Personalentwicklung ist Chefsache und dies war für das Gelingen des Projekts entscheidend. Der Einbezug der Mitarbeitenden ist obligatorisch und die fachliche Begleitung durch den DiCV gewinnbringend. Wichtige Arbeitsprinzipien waren: anfangen und dranbleiben, und zwar pragmatisch, systematisch, verbindlich. Außerdem war es hilfreich, im ersten Schritt mit 80 Prozent Zielerfüllung bei den einzelnen Themenfeldern zufrieden zu sein, dafür aber alle Themen in einem ersten Jahreszyklus zu bearbeiten. In den Folgejahren wurden dann, im Sinne eines kontinuierlichen Weiterentwicklungsprozesses, die Maßnahmen ausgebaut. Inzwischen ist bei den Mitarbeitenden angekommen, dass es bei ihrem Arbeitgeber viele Möglichkeiten gibt, etwa durch weitere gezielte Qualifikation, den Arbeitsplatz zu finden, der den eigenen Talenten und Neigungen am besten entspricht.
Bis die Wirkungen eines PE-Konzepts für die Basis der Mitarbeiter(innen) spürbar wird, braucht es jedoch Geduld. Hilfreich in der Anfangsphase sind Aktivitäten wie der Gesundheitstag sowie Wohlfühl- und Schulungsangebote.

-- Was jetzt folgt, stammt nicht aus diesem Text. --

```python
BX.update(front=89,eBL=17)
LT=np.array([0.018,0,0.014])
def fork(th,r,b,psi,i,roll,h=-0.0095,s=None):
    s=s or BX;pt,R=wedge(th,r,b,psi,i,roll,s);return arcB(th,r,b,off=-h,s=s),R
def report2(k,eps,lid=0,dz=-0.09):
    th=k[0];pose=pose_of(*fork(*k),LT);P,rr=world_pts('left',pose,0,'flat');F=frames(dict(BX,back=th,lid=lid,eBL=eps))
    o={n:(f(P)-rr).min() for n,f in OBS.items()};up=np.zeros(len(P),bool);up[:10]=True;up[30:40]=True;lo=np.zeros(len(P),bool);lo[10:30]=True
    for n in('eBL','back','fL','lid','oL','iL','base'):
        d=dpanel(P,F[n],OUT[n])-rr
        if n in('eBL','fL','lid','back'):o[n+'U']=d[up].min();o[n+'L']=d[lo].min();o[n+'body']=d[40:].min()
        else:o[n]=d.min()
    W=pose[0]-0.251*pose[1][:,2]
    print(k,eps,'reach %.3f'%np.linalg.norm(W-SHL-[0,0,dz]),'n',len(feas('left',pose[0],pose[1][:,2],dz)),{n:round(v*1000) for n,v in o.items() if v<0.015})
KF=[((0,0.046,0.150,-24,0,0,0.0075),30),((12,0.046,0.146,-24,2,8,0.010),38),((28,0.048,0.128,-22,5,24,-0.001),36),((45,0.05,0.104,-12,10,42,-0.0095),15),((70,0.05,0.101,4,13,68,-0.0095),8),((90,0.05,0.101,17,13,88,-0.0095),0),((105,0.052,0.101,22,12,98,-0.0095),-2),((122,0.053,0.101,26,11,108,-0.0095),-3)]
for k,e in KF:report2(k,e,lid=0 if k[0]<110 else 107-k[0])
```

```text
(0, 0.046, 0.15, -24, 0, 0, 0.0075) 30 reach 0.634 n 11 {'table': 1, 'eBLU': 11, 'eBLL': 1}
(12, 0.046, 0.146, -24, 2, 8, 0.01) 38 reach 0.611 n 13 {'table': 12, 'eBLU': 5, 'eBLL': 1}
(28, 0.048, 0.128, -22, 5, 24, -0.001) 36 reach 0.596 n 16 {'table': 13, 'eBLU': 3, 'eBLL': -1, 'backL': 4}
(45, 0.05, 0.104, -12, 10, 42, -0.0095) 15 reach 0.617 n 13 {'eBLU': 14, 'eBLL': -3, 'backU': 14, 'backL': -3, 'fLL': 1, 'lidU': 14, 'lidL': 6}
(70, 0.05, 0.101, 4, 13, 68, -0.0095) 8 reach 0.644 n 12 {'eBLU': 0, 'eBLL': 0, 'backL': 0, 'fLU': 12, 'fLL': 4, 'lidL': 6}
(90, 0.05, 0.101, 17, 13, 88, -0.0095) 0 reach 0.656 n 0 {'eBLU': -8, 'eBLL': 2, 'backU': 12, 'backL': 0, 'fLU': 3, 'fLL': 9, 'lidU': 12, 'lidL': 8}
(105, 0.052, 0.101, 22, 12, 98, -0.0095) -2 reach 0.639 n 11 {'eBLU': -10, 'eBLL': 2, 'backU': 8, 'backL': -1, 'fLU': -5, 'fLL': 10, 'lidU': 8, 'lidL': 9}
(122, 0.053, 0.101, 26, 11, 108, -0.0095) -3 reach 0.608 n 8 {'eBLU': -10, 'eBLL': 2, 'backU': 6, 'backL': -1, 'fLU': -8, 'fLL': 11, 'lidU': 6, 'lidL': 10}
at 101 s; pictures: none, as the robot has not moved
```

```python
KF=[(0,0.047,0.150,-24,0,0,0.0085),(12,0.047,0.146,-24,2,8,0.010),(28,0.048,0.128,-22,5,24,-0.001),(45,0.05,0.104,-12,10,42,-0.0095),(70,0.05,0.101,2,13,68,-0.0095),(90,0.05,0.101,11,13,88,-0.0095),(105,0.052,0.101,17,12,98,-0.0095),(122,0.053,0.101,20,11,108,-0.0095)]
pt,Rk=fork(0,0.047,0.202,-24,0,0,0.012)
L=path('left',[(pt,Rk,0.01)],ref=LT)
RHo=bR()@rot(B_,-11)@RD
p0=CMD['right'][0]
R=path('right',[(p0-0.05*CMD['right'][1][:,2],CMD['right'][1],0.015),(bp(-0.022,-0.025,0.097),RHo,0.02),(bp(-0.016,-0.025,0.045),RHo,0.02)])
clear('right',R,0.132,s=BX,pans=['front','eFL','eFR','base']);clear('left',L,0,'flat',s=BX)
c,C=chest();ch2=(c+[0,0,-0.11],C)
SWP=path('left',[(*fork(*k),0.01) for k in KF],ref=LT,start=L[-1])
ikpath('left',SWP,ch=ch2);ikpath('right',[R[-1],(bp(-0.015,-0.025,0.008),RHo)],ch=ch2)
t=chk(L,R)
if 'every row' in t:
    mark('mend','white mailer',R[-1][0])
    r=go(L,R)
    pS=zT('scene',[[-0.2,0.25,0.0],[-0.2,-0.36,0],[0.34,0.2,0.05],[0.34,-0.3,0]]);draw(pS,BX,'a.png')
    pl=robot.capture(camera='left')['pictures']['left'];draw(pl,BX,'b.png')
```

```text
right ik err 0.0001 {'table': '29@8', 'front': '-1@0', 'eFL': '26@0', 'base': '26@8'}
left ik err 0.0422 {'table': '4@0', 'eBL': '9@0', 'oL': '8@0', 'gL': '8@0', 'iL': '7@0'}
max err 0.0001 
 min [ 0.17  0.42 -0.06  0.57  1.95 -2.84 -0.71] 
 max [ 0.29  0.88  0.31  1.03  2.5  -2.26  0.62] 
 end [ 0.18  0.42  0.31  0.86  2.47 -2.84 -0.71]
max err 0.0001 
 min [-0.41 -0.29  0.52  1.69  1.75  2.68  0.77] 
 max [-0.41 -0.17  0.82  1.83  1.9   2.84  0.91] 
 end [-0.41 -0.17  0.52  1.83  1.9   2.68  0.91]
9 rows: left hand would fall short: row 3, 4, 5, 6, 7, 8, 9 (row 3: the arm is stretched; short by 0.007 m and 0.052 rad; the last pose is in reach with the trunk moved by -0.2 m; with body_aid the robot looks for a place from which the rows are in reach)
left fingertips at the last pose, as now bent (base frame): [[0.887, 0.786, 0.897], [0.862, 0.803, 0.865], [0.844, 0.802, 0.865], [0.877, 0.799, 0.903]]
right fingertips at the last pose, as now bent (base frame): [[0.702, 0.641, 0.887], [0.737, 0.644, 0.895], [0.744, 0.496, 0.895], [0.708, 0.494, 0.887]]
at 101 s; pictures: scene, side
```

Nutzen der Personalentwicklung
Der Caritasverband Westeifel wurde 2018 vom Institut „Great Place to Work" als einer der besten Arbeitgeber im Bereich Gesundheit und Soziales in Deutschland ausgezeichnet. Er ist inzwischen in der Lage, überdurchschnittlich viele neue Mitarbeiter(innen) bei einer wachsenden Betriebsgröße zu akquirieren und kann auf eine hohe Mitarbeiterzufriedenheit verweisen. Dies unterstützt die Qualität der Leistungserbringung gegenüber den Klient(inn)en und Patient(inn)en und stärkt das Image des Verbandes in der Öffentlichkeit.
Fakten und Daten über den Caritasverband Westeifel
Der Caritasverband Westeifel hat etwa 500 Mitarbeitende, etwa 550 Ehrenamtliche, Altersdurchschnitt: 47,13 (65 Mitarbeitende älter als 60 Jahre), vier Sozialstationen mit circa 220 Pflegekräften, 110 Mitarbeitende in Hauswirtschaft und Betreuung, 100 in Beratungs- und Sozialdiensten, 40 im Familienservice und 30 in Unterstützungsstellen und Verwaltung.